Wissenschaftler haben den Subtyp von Gehirnzellen identifiziert, die bei der Parkinson-Krankheit absterben

In einem Spatenstich neue Studie in der Zeitschrift veröffentlicht Natur Am Donnerstag haben Forscher die Gehirnzellen von Patienten, die entweder an der Parkinson-Krankheit oder Demenz gestorben waren, mit Menschen verglichen, die von den Erkrankungen nicht betroffen waren, und herausgefunden, welche Gehirnzellen für beide Erkrankungen verantwortlich sind.

Die daraus resultierenden identifizierten Zellen können nun lokalisiert und von neuen Forschungsansätzen anvisiert werden, die hoffentlich eines Tages darauf abzielen vorbeugen und behandeln beide Störungen.

22.000 Gehirnzellen untersucht

Die Neurobiologen Tushar Kamath und Abdulraouf Abdulraouf untersuchten rund 22.000 Gehirnzellen, die aus menschlichen Gehirngewebeproben von 10 Patienten stammten, die entweder an der Parkinson-Krankheit oder Demenz mit Lewy-Körpern starben, und von acht Personen, die von den Krankheiten nicht betroffen waren.

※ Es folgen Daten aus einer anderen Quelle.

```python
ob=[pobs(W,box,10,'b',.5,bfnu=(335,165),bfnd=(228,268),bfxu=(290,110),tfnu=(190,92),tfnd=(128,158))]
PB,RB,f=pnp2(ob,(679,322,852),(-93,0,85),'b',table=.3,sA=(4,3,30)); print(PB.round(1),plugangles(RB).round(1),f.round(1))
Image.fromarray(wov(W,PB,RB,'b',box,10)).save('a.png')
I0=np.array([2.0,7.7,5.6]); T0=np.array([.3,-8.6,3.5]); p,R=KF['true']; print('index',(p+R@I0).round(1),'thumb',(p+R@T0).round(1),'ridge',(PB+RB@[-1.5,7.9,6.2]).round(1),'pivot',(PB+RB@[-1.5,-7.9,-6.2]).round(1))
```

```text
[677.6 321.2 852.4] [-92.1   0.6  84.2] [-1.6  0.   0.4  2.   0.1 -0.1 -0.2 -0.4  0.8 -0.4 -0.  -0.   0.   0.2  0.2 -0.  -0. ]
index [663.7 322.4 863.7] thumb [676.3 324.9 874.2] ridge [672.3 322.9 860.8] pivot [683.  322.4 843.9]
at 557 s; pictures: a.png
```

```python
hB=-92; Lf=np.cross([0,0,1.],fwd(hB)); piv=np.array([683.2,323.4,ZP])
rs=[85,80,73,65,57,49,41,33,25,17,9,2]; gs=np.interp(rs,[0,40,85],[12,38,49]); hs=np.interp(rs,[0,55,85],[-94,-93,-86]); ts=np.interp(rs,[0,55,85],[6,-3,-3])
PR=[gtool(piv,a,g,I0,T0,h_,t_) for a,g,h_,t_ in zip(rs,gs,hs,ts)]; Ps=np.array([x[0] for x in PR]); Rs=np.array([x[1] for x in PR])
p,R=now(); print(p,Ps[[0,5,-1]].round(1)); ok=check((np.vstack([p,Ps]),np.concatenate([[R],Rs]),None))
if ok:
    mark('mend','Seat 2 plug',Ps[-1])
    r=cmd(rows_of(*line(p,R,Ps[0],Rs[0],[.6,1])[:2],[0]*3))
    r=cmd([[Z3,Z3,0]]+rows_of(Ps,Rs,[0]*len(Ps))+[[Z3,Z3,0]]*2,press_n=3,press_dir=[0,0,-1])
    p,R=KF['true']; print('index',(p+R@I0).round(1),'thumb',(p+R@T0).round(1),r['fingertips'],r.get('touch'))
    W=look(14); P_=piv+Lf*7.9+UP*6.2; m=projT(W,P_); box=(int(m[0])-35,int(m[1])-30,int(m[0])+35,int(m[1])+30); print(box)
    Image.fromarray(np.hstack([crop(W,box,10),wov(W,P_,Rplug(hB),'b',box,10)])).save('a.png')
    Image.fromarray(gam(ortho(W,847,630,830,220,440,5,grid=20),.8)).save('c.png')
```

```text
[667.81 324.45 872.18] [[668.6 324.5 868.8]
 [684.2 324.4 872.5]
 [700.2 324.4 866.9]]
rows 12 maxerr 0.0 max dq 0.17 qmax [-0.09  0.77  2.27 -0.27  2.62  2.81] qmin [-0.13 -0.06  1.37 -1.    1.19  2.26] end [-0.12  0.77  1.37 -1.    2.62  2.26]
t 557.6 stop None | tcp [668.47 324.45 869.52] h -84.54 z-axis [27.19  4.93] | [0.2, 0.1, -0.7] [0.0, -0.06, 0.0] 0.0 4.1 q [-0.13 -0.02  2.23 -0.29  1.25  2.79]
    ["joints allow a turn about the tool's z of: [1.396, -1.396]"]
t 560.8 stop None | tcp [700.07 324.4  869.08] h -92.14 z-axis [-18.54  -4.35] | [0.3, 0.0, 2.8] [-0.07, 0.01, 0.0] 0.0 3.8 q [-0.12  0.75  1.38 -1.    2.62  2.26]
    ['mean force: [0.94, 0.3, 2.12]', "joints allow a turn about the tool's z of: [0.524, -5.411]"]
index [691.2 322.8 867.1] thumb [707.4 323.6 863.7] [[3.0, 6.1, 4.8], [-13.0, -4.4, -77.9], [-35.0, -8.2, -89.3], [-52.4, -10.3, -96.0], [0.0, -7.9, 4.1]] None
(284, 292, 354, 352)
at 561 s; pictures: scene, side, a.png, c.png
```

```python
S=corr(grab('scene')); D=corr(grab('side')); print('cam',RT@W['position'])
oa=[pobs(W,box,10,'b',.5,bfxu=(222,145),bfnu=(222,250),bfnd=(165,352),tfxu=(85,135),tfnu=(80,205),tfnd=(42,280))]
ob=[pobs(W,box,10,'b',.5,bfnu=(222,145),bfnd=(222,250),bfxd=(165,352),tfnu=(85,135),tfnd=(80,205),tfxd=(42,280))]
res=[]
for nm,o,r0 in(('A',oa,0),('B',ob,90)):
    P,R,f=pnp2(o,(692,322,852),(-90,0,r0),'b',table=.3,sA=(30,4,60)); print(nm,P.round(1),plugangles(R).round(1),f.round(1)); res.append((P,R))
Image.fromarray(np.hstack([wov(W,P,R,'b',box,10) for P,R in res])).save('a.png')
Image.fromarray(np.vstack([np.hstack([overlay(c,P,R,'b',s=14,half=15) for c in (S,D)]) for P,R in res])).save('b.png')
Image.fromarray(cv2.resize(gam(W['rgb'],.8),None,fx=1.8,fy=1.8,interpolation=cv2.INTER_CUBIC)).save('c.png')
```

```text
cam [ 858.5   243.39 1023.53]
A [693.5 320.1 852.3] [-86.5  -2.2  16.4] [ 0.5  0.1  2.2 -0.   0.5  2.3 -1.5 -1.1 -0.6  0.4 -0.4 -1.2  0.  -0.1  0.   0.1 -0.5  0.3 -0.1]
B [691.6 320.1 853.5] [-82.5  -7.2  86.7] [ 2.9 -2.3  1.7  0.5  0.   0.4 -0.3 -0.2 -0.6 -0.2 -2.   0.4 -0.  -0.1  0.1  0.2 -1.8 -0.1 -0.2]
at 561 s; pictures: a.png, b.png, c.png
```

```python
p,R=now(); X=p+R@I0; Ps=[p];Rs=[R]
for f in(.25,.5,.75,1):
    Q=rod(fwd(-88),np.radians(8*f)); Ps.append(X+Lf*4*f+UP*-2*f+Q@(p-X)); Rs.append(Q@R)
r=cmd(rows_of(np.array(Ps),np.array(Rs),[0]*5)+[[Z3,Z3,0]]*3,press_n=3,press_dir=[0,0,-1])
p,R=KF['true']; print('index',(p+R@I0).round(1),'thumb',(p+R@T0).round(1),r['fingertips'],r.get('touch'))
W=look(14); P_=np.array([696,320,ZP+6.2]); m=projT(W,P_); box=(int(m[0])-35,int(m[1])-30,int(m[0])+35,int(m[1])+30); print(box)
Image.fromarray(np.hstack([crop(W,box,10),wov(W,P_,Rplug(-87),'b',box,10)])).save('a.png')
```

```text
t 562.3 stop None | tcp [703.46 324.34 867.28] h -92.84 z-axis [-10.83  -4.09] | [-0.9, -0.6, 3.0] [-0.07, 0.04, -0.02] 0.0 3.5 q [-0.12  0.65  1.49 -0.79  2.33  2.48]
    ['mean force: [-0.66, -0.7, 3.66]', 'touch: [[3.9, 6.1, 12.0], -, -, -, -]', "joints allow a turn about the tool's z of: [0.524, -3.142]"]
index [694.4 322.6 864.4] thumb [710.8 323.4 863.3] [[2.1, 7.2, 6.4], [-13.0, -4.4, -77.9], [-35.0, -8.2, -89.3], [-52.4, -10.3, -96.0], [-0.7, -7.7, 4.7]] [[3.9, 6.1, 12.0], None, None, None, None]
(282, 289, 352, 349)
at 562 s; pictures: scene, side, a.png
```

Durch diesen Prozess war das Team in der Lage, 10 verschiedene Subtypen von Dopamin-produzierenden Neuronen in der Substantia nigra zu isolieren, von denen sich einer dadurch herausstellte, dass er im Gehirn von Menschen mit Parkinson-Krankheit weitgehend fehlte. Sie entdeckten ferner, dass die molekularen Prozesse, die mit dem Zelltod bei anderen neurodegenerativen Erkrankungen verbunden sind, in derselben Gruppe von dopaminergen Neuronen übertrieben waren.

Aus dieser Analyse schlossen sie, dass bekannte genetische Risikofaktoren für die Parkinson-Krankheit auf „die am stärksten gefährdeten Neuronen, die ihr Überleben beeinflussen“, einwirken könnten.

Die Studie hat jedoch nicht genügend Probanden, um aussagekräftig zu sein. Es kann jedoch immer noch der weiteren Forschung zu den beiden Erkrankungen dienen.

Wiederherstellung anfälliger Zellen

Forscher können diese anfälligen Zellen in einem Labor nachbilden, um sie und ihren Einfluss auf den menschlichen Körper weiter zu untersuchen. Dieses neue Verfahren könnte es Wissenschaftlern ermöglichen, die genetischen Treiber von Krankheiten zu untersuchen, potenzielle zukünftige Arzneimittelkandidaten zu bewerten und sogar die Möglichkeit regenerativer Behandlungen zu erkunden.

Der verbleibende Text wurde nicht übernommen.